Dennis looked at the jumble of armor and weapons stacked haphazardly on the donkey's cart. “Maybe without all this junk he'll think twice before picking a fight.”
“Thinking isn't John's strong suit. So what are you going to do with it all?”
“Well, originally I was thinking of maybe selling it. But then I thought, maybe it'd be better to stick it on a pole in the middle of my fields, like a scarecrow.”
“A Scare-Knight! I love it!”
“May I ask you a question, Princess?” Dennis reddened preemptively.
“You can ask me anything.”
“When they were talking about virtue.” He cleared his throat. “I mean, your virtue.

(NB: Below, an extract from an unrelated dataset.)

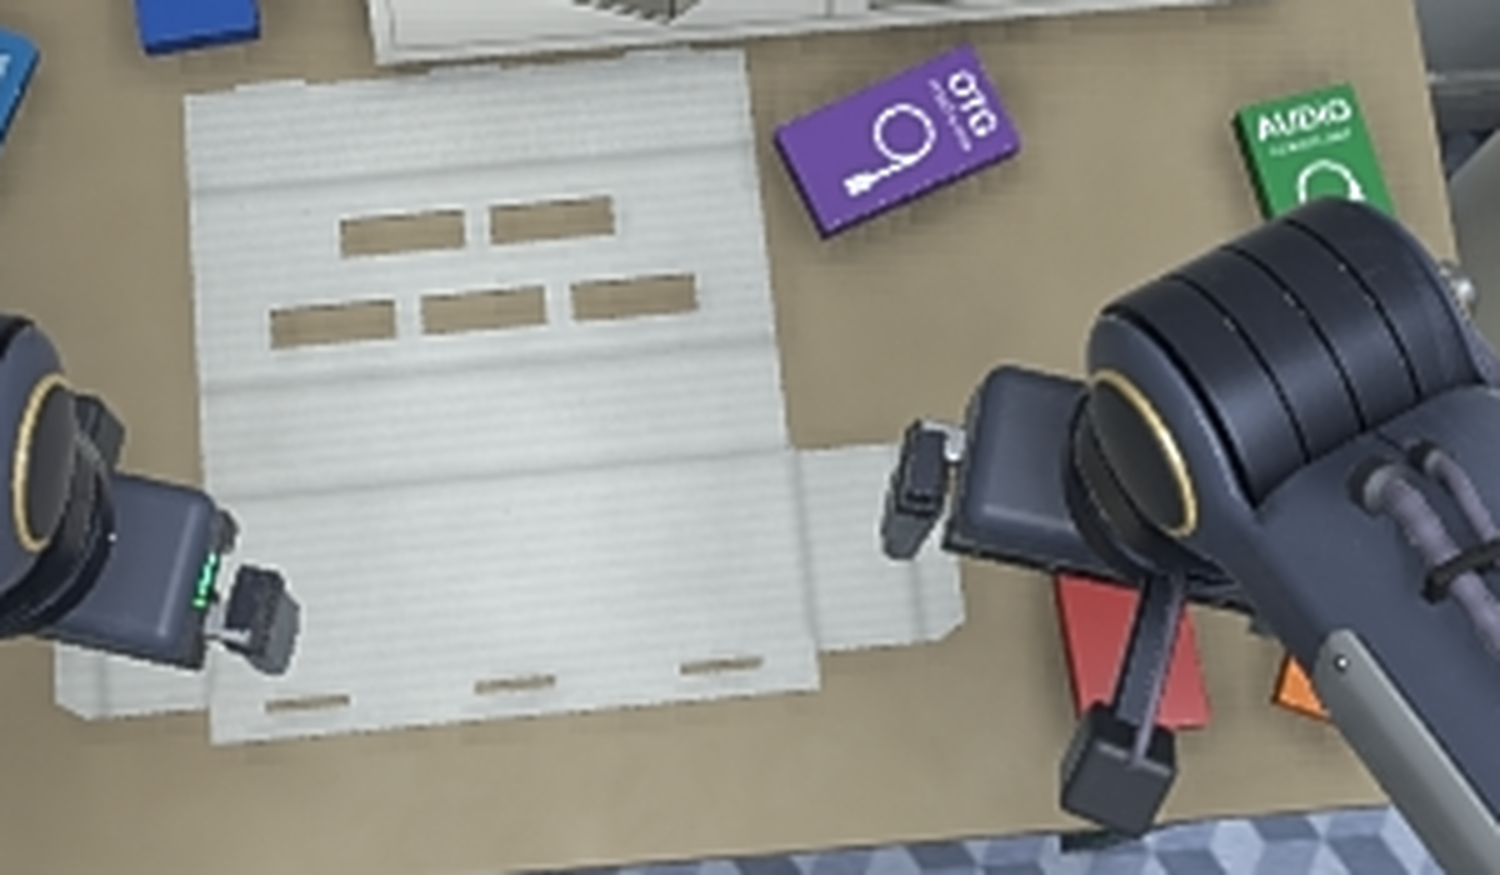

And the dragon.”
She smiled. “Oh, yes.”
“Oh.” Then: “What's the attraction?”
Elinor bit her lip and shrugged. “It isn't just their tongues that fork.”
“Ah.” Dennis looked away. “I can see how that might be hard to compete with.”
She laughed and slipped her hand into his. “Don't worry, I still like men, as long as they don't get all possessive and stuff.” She leaned her head on Dennis' shoulder. “I do believe that being a farmer's wife with a dragon lover shall be better in every conceivable way than being a Princess doomed to marry a Noble Nit-wit.” She watched Dennis through the corner of her eye. “If, you know, you want.”
Dennis considered for long seconds. “Yeah. Okay.”